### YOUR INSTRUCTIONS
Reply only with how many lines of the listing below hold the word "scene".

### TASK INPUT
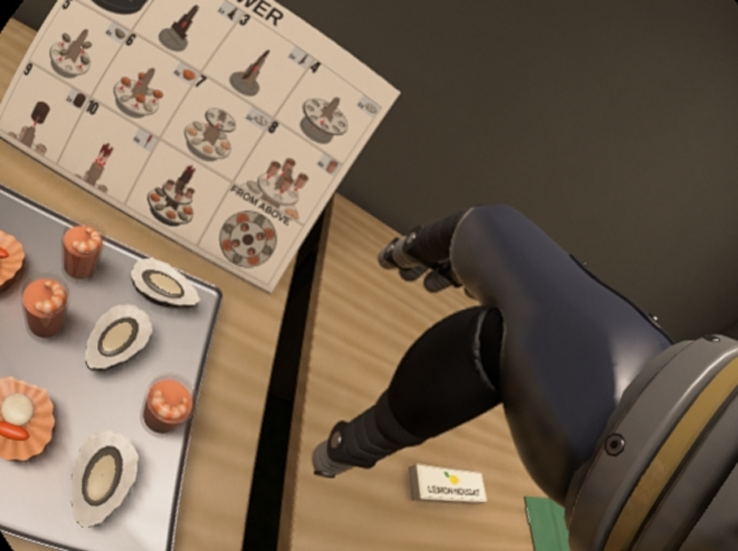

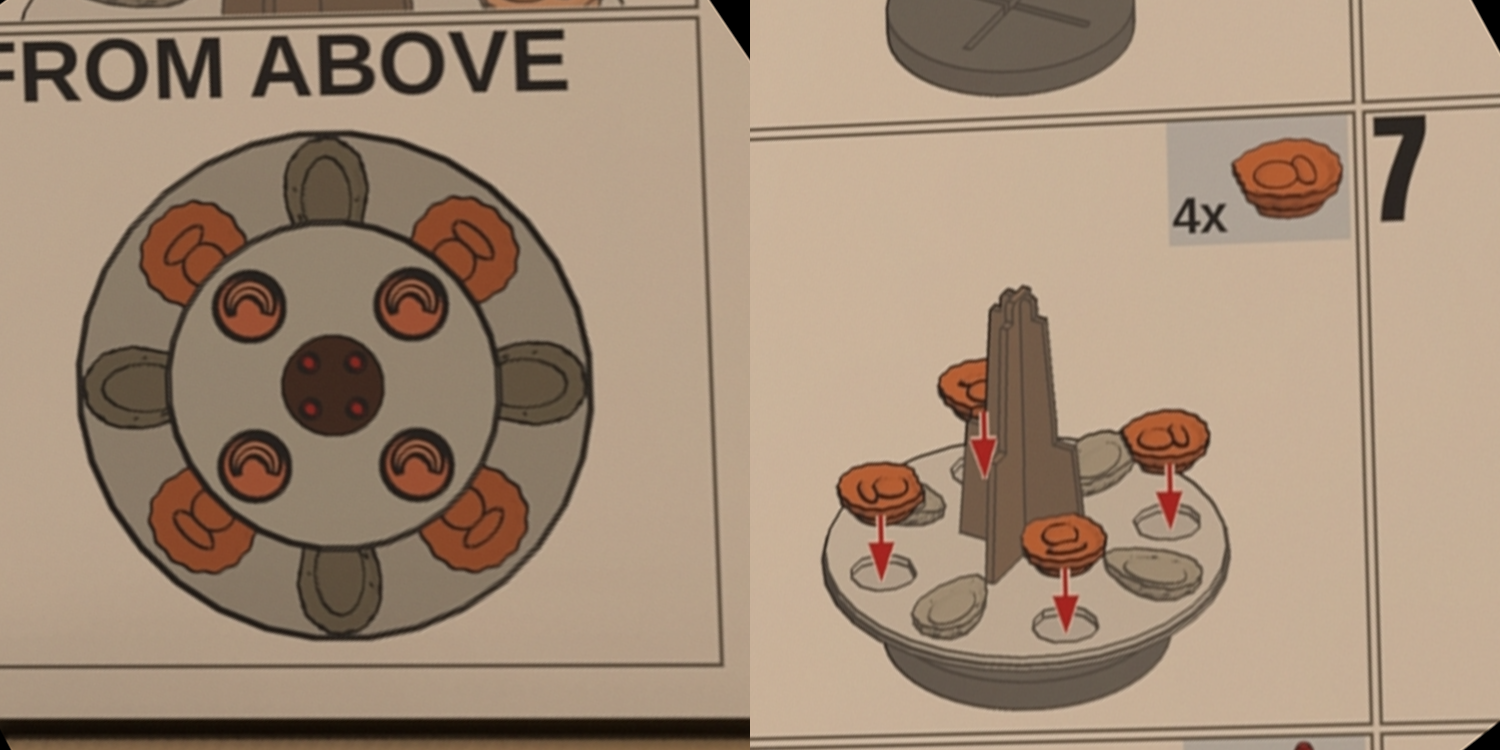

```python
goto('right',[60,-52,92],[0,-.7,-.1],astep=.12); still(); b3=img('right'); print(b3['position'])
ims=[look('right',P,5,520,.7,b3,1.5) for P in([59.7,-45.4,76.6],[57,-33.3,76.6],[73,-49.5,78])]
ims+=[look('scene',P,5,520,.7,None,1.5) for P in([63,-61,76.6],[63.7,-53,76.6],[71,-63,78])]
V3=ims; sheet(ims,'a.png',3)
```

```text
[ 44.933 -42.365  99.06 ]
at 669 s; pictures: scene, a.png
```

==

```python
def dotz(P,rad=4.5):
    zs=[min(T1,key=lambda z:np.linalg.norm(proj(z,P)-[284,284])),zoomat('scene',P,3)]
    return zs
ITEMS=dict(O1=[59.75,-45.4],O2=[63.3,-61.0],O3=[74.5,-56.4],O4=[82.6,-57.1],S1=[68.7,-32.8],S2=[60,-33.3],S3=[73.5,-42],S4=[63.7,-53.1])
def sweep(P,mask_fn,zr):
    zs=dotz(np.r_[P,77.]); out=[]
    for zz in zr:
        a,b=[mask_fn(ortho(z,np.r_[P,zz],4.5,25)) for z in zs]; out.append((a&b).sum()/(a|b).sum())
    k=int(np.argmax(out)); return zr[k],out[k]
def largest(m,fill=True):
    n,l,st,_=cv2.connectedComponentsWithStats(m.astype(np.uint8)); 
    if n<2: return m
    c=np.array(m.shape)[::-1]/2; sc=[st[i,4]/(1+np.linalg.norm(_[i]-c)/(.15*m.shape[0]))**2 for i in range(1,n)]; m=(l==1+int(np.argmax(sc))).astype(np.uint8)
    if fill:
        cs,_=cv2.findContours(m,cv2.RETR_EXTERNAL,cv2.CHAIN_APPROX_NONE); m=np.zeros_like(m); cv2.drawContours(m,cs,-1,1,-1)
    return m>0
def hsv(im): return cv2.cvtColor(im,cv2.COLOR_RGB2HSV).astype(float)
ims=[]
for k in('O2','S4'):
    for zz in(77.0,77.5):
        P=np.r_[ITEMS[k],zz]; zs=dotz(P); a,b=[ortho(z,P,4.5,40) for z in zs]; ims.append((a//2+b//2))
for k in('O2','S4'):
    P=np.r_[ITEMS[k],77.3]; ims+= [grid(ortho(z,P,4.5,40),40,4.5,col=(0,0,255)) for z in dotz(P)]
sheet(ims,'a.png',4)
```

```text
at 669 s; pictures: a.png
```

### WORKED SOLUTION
3